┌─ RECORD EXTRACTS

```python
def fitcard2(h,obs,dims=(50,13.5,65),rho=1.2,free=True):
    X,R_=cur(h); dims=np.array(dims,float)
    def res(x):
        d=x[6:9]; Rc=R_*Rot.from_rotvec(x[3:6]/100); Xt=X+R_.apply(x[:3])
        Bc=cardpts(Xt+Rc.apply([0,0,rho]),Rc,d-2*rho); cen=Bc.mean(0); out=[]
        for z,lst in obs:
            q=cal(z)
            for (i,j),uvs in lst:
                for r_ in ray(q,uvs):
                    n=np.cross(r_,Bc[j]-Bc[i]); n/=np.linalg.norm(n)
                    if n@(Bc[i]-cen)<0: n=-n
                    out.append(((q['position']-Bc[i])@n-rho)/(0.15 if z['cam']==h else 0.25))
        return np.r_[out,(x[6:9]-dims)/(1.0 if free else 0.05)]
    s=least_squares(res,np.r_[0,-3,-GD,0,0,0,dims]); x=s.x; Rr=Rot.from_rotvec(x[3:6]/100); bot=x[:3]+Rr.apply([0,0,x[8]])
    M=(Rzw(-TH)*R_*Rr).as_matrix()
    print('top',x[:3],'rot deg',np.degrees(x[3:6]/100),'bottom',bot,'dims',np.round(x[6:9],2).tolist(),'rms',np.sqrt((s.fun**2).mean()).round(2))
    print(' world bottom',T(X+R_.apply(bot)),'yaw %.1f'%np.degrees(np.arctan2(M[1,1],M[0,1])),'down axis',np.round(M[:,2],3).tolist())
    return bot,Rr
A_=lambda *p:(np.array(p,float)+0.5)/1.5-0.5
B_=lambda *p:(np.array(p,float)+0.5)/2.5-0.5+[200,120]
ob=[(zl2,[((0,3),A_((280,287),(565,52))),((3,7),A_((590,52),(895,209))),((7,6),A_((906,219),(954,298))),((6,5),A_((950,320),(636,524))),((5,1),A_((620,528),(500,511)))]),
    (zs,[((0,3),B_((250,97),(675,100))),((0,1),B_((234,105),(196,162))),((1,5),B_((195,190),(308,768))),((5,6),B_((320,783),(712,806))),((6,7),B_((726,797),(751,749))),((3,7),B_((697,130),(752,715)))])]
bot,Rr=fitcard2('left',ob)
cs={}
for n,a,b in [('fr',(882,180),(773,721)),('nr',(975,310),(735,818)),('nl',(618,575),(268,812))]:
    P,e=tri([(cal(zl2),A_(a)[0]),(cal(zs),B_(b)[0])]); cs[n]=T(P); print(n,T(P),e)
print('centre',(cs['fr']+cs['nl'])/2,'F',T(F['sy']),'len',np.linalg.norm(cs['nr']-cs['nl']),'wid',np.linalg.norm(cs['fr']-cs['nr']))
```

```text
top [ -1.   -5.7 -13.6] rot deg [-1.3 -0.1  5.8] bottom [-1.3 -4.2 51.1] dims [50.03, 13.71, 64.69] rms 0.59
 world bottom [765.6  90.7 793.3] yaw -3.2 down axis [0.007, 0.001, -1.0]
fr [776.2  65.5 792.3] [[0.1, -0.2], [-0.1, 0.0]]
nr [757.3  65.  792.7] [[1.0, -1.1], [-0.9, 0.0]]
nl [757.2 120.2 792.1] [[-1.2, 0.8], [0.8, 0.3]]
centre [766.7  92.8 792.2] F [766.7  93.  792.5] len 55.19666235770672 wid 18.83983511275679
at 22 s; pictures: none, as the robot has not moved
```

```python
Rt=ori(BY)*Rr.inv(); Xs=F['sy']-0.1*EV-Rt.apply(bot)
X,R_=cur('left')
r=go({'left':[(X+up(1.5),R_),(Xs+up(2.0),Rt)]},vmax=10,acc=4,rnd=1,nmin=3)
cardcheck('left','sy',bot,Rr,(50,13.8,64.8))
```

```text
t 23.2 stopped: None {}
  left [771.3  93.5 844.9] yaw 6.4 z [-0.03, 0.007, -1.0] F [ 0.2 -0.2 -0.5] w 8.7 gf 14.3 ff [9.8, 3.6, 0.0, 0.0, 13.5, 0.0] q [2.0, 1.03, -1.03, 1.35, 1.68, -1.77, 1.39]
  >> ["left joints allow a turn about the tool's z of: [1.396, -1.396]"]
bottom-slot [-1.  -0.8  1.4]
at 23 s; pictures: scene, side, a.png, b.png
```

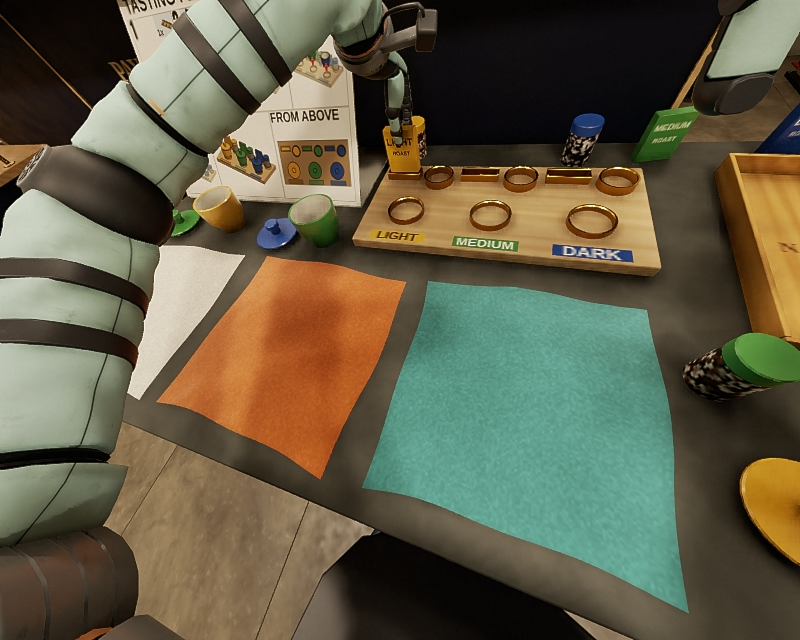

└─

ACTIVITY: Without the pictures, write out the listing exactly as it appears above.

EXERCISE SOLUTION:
```python
def fitcard2(h,obs,dims=(50,13.5,65),rho=1.2,free=True):
    X,R_=cur(h); dims=np.array(dims,float)
    def res(x):
        d=x[6:9]; Rc=R_*Rot.from_rotvec(x[3:6]/100); Xt=X+R_.apply(x[:3])
        Bc=cardpts(Xt+Rc.apply([0,0,rho]),Rc,d-2*rho); cen=Bc.mean(0); out=[]
        for z,lst in obs:
            q=cal(z)
            for (i,j),uvs in lst:
                for r_ in ray(q,uvs):
                    n=np.cross(r_,Bc[j]-Bc[i]); n/=np.linalg.norm(n)
                    if n@(Bc[i]-cen)<0: n=-n
                    out.append(((q['position']-Bc[i])@n-rho)/(0.15 if z['cam']==h else 0.25))
        return np.r_[out,(x[6:9]-dims)/(1.0 if free else 0.05)]
    s=least_squares(res,np.r_[0,-3,-GD,0,0,0,dims]); x=s.x; Rr=Rot.from_rotvec(x[3:6]/100); bot=x[:3]+Rr.apply([0,0,x[8]])
    M=(Rzw(-TH)*R_*Rr).as_matrix()
    print('top',x[:3],'rot deg',np.degrees(x[3:6]/100),'bottom',bot,'dims',np.round(x[6:9],2).tolist(),'rms',np.sqrt((s.fun**2).mean()).round(2))
    print(' world bottom',T(X+R_.apply(bot)),'yaw %.1f'%np.degrees(np.arctan2(M[1,1],M[0,1])),'down axis',np.round(M[:,2],3).tolist())
    return bot,Rr
A_=lambda *p:(np.array(p,float)+0.5)/1.5-0.5
B_=lambda *p:(np.array(p,float)+0.5)/2.5-0.5+[200,120]
ob=[(zl2,[((0,3),A_((280,287),(565,52))),((3,7),A_((590,52),(895,209))),((7,6),A_((906,219),(954,298))),((6,5),A_((950,320),(636,524))),((5,1),A_((620,528),(500,511)))]),
    (zs,[((0,3),B_((250,97),(675,100))),((0,1),B_((234,105),(196,162))),((1,5),B_((195,190),(308,768))),((5,6),B_((320,783),(712,806))),((6,7),B_((726,797),(751,749))),((3,7),B_((697,130),(752,715)))])]
bot,Rr=fitcard2('left',ob)
cs={}
for n,a,b in [('fr',(882,180),(773,721)),('nr',(975,310),(735,818)),('nl',(618,575),(268,812))]:
    P,e=tri([(cal(zl2),A_(a)[0]),(cal(zs),B_(b)[0])]); cs[n]=T(P); print(n,T(P),e)
print('centre',(cs['fr']+cs['nl'])/2,'F',T(F['sy']),'len',np.linalg.norm(cs['nr']-cs['nl']),'wid',np.linalg.norm(cs['fr']-cs['nr']))
```

```text
top [ -1.   -5.7 -13.6] rot deg [-1.3 -0.1  5.8] bottom [-1.3 -4.2 51.1] dims [50.03, 13.71, 64.69] rms 0.59
 world bottom [765.6  90.7 793.3] yaw -3.2 down axis [0.007, 0.001, -1.0]
fr [776.2  65.5 792.3] [[0.1, -0.2], [-0.1, 0.0]]
nr [757.3  65.  792.7] [[1.0, -1.1], [-0.9, 0.0]]
nl [757.2 120.2 792.1] [[-1.2, 0.8], [0.8, 0.3]]
centre [766.7  92.8 792.2] F [766.7  93.  792.5] len 55.19666235770672 wid 18.83983511275679
at 22 s; pictures: none, as the robot has not moved
```

```python
Rt=ori(BY)*Rr.inv(); Xs=F['sy']-0.1*EV-Rt.apply(bot)
X,R_=cur('left')
r=go({'left':[(X+up(1.5),R_),(Xs+up(2.0),Rt)]},vmax=10,acc=4,rnd=1,nmin=3)
cardcheck('left','sy',bot,Rr,(50,13.8,64.8))
```

```text
t 23.2 stopped: None {}
  left [771.3  93.5 844.9] yaw 6.4 z [-0.03, 0.007, -1.0] F [ 0.2 -0.2 -0.5] w 8.7 gf 14.3 ff [9.8, 3.6, 0.0, 0.0, 13.5, 0.0] q [2.0, 1.03, -1.03, 1.35, 1.68, -1.77, 1.39]
  >> ["left joints allow a turn about the tool's z of: [1.396, -1.396]"]
bottom-slot [-1.  -0.8  1.4]
at 23 s; pictures: scene, side, a.png, b.png
```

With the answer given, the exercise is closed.